The pontiff received a rapturous White House welcome Wednesday and met privately with President George W. Bush in the Oval Office, before addressing the pedophile priest scandal that has rocked the US church in a speech to US Catholic bishops. In a speech delivered after evening prayer inside the largest Roman Catholic church in North America, the pontiff berated the bishops for their poor handling of a scandal surrounding sexual abuse of children in the church. But he urged efforts "to address the sin of abuse within the wider context of sexual mores" as well as a reassessment of "the values underpinning society." "What does it mean to speak of child protection when pornography and violence can be viewed in so many homes through media widely available today?" the pontiff said on the first full day of his US visit. "Children deserve to grow up with a healthy understanding of sexuality and its proper place in human relationships. They should be spared the degrading manifestations and the crude manipulation of sexuality so prevalent today." Describing clerics who sexually abuse children as "gravely immoral," the octogenarian pope warned that the scourge of pedophilia "is found not only in your dioceses but in every sector of society." "It calls for a determined, collective response," he said, but did not outline any firm action that the Vatican intended to take to purge the church of pedophile priests.

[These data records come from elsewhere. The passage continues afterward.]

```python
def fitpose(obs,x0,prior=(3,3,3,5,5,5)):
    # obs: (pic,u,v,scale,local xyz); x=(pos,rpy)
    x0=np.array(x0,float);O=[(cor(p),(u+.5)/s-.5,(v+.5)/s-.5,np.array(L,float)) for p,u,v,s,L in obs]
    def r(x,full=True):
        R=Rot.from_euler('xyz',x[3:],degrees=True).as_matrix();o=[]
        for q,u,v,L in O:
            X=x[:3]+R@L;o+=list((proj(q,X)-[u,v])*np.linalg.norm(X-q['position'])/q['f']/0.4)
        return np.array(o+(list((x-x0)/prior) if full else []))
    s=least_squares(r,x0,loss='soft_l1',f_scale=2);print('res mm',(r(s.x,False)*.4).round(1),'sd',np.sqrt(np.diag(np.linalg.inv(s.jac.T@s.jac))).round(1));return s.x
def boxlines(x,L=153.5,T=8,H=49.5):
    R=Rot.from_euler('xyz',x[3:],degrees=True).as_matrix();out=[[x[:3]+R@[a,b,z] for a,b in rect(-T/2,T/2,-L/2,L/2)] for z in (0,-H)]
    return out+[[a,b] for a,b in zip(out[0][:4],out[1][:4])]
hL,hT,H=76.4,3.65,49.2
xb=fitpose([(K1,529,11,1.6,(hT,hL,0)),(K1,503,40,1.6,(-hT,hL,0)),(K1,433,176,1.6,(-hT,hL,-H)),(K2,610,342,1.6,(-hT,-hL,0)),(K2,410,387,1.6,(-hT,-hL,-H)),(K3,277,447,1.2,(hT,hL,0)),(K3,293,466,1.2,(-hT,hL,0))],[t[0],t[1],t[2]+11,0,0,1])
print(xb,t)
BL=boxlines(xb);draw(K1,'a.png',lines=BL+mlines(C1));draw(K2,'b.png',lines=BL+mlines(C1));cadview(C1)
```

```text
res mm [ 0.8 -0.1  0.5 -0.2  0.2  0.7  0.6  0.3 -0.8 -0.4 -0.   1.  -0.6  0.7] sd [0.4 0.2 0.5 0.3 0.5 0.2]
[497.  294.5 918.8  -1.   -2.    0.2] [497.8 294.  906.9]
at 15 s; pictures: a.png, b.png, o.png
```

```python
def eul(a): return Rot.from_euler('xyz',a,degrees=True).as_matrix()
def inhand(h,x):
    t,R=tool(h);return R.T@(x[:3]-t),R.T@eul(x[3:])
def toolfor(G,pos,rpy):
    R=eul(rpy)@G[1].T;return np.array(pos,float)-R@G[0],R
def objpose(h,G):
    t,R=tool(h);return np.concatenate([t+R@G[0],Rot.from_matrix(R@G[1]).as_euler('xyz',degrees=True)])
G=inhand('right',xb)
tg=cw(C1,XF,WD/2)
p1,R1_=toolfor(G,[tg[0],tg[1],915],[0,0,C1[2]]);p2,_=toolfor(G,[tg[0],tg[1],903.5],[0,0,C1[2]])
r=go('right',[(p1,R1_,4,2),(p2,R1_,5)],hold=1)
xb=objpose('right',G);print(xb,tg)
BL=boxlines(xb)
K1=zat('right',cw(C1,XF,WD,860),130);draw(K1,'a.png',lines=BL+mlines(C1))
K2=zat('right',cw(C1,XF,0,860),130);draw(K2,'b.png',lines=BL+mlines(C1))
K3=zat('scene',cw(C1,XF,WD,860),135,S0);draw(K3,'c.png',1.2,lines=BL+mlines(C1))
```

The US Catholic church plunged into its worst crisis in 200 years in 2002 when the archbishop of Boston confessed he had protected a priest who had sexually abused young members of his church -- opening a floodgate of thousands of similar abuse cases around the country dating back decades. Benedict angered victim support groups by praising the bishops' efforts to heal the wounds from the scandal. "Five years ago, US bishops begrudgingly adopted some minimal promises on paper. There's no evidence to suggest they've had any real impact," Barbara Dorris, outreach director for the Survivors Network for those Abused by Priests (SNAP), told AFP. "The pope continues to stand behind his men -- the bishops who conceal clergy sex crimes," said another SNAP member, Joelle Casteix. "What the pope should be doing is assuring Catholics worldwide that any bishop who shields a predator will lose his job and the priests will be swiftly defrocked," she said. SNAP planned to protest Thursday by handing out pamphlets as mass-goers leave metro train stations. They will be asked to "demand action, not just words and gestures, from top church officials (especially concrete steps that will reduce child molestation and cover ups in the future)," the group said in a statement. Earlier Wednesday, on the first papal visit to the White House in three decades, the Roman Catholic pontiff urged Bush to prefer diplomacy to war as a way of resolving conflicts. But aside from mentioning the plight of Iraqi Christians, he skirted mention of the Iraq war, on which the Bush administration and Vatican do not see eye to eye.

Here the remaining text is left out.